Unrealistic beauty standards also come into play here. Cook adds that additional media-related issues revolve around unrealistic images: “Can we just stop airbrushing models? They’re not going to stop, I get it, but all of that impacts mental health.”
Consumers can support companies that have pledged to stop airbrushing models and can also evaluate their own social media feeds to promote increased exposure to real bodies.
Following influencers who look like you can help rewire your brain to see your body for what it is – normal – and decrease the pressure to conform to something unhealthy.
Maternity leave and better childcare options
The pandemic has revealed the plight of the lose-lose situation that parents, especially mothers, face on a daily basis. Part of the solution to relieving parents’ mental health struggles, Cook says, is a minimum of one year of maternity leave (in the US, there is no mandate to offer paid leave) along with increased childcare options. She proposes placing them in or close to businesses where parents work.
“Parents need the bond and it’s important for children to feel connected. And when the day care is close to where an individual works, they can on a break go and say hi, have access to their child, [check on] a runny nose… have lunch together,” she says.
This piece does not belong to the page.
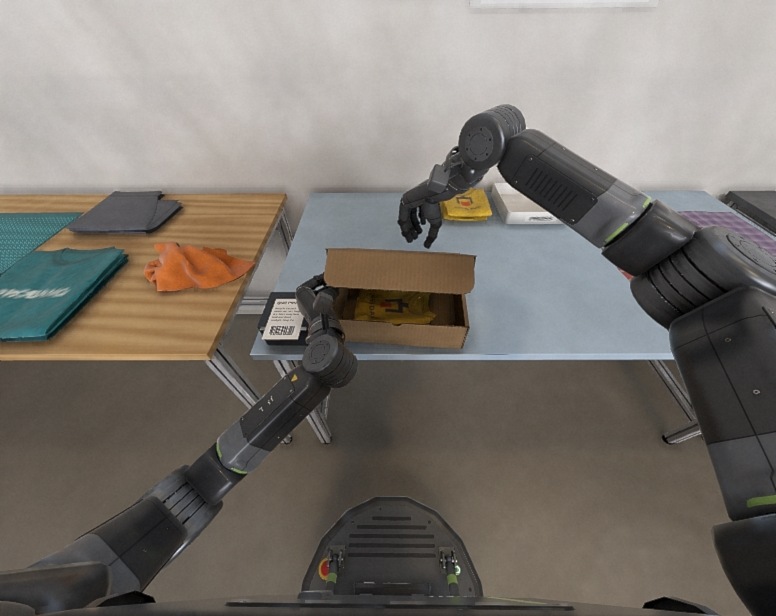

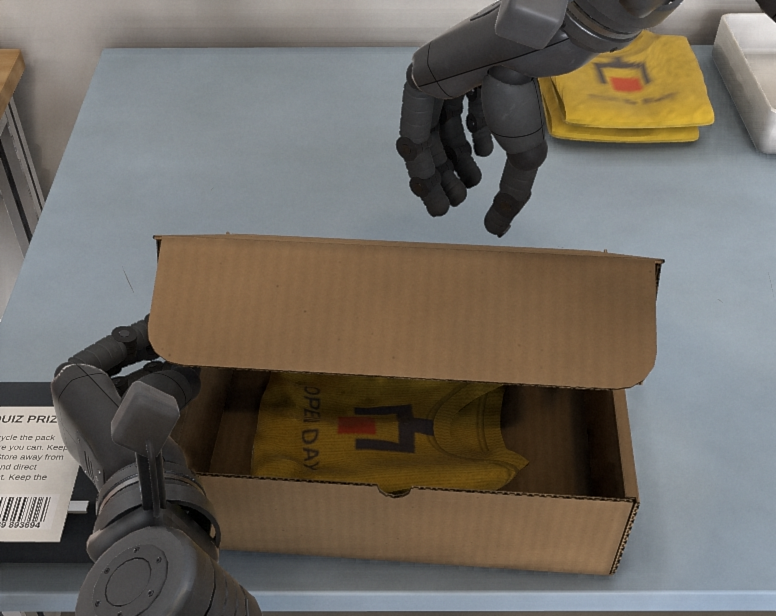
This would eliminate the issue of parents being “forced to go back to work before they’re ready” or thrusting a child into a day care environment too early.
Additional day care reform ideas have included placing them in senior citizen centres for the emotional benefits to both the youngest and oldest Americans and federally funded health care to relieve financial burdens.
Tackling systemic inequalities in housing, health care, food access and more
Though people with mental health challenges might work hard to prevent and improve their conditions to the best of their abilities, systemic inequalities can make that difficult and even impossible.
Decreased access to housing, healthcare, food and more, greatly inhibits people’s ability to address or improve their mental health.
This certainly includes access to treatment, like therapy. Cook says there’s a need for government-funded mental health facilities run by universities and research centres. Providing an accessible and reputable source for help can assist people in getting the care they really need.
Platitudes about taking care of yourself and prioritising your mind only go so far. We need real change – and access – to make a shift in people’s mental health right now.